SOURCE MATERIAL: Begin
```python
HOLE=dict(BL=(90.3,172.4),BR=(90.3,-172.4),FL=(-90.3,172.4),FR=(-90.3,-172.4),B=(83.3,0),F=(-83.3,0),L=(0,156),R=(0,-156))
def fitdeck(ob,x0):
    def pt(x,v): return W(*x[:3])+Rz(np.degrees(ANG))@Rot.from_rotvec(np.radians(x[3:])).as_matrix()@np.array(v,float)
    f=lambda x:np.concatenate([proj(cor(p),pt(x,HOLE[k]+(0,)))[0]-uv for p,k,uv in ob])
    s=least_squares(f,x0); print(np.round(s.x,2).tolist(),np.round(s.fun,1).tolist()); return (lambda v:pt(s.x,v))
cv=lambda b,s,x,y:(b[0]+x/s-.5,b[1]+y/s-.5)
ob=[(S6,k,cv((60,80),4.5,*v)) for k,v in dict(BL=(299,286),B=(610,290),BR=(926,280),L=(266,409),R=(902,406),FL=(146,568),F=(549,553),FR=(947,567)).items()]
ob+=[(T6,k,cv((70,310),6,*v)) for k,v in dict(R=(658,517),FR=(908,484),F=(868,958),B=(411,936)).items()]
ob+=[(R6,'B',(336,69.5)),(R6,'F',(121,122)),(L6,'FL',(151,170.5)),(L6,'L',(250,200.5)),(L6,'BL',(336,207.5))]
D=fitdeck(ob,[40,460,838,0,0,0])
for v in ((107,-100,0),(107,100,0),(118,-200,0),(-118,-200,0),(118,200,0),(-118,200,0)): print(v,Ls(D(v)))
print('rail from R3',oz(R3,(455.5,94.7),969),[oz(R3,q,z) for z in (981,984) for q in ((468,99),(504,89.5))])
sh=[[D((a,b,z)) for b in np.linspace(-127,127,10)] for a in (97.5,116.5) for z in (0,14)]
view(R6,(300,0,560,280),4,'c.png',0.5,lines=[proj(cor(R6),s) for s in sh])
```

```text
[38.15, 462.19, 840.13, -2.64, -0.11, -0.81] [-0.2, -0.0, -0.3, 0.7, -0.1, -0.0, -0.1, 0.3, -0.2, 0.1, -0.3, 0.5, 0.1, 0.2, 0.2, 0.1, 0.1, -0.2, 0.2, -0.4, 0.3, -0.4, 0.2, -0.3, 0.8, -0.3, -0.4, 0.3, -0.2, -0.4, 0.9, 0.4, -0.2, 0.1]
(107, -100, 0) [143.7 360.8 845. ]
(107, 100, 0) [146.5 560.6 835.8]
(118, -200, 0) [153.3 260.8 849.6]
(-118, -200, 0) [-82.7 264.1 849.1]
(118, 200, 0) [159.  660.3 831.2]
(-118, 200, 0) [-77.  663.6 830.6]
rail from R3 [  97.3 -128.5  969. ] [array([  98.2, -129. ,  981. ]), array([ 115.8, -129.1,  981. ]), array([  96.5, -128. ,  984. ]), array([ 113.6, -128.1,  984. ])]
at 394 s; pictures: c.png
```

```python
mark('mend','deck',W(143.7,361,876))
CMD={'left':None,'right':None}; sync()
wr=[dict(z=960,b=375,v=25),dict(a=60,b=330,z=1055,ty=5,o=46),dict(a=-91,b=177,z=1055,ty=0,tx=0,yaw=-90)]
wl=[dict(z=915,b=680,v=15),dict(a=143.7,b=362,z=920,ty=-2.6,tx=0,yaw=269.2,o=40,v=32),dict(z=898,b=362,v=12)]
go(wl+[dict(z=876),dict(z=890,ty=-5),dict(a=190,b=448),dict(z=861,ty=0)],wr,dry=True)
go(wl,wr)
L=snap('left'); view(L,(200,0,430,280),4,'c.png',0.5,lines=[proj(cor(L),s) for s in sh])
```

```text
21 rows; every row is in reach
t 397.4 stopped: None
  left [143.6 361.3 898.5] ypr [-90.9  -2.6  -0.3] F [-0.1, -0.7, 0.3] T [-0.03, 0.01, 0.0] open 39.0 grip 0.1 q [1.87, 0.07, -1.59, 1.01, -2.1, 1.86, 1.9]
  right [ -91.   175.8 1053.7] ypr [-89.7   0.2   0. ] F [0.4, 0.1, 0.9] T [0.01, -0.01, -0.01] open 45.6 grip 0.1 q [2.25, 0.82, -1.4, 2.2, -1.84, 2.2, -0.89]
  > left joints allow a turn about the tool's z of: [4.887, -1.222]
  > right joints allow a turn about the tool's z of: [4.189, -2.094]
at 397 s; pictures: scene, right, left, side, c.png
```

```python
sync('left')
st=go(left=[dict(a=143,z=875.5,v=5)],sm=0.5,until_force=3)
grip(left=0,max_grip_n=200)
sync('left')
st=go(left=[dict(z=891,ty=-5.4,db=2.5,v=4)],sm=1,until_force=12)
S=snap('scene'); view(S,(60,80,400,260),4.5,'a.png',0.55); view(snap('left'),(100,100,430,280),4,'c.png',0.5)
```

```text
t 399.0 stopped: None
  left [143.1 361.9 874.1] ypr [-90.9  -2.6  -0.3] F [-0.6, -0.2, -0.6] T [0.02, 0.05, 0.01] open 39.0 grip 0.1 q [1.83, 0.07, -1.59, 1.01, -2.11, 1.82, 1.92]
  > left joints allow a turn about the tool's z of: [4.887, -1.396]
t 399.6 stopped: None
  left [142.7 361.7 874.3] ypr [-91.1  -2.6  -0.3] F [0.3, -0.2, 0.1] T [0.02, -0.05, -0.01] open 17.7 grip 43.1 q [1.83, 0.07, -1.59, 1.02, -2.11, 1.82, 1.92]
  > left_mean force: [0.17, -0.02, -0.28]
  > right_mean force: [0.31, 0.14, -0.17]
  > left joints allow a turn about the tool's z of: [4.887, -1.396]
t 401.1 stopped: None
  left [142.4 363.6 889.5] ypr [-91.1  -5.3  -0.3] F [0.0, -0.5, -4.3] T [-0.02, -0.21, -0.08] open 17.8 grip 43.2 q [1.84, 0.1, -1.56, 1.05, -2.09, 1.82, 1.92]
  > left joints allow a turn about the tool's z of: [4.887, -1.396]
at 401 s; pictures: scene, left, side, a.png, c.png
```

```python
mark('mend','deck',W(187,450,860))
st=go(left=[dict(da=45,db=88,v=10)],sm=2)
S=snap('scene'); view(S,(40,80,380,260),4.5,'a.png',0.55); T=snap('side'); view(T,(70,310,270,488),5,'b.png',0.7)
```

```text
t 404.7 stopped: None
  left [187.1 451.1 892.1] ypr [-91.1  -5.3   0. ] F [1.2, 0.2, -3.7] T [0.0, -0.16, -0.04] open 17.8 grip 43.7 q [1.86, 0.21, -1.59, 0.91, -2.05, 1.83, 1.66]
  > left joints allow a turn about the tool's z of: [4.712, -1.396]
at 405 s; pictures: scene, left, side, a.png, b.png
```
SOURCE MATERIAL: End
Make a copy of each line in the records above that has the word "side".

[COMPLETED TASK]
at 397 s; pictures: scene, right, left, side, c.png
at 401 s; pictures: scene, left, side, a.png, c.png
S=snap('scene'); view(S,(40,80,380,260),4.5,'a.png',0.55); T=snap('side'); view(T,(70,310,270,488),5,'b.png',0.7)
at 405 s; pictures: scene, left, side, a.png, b.png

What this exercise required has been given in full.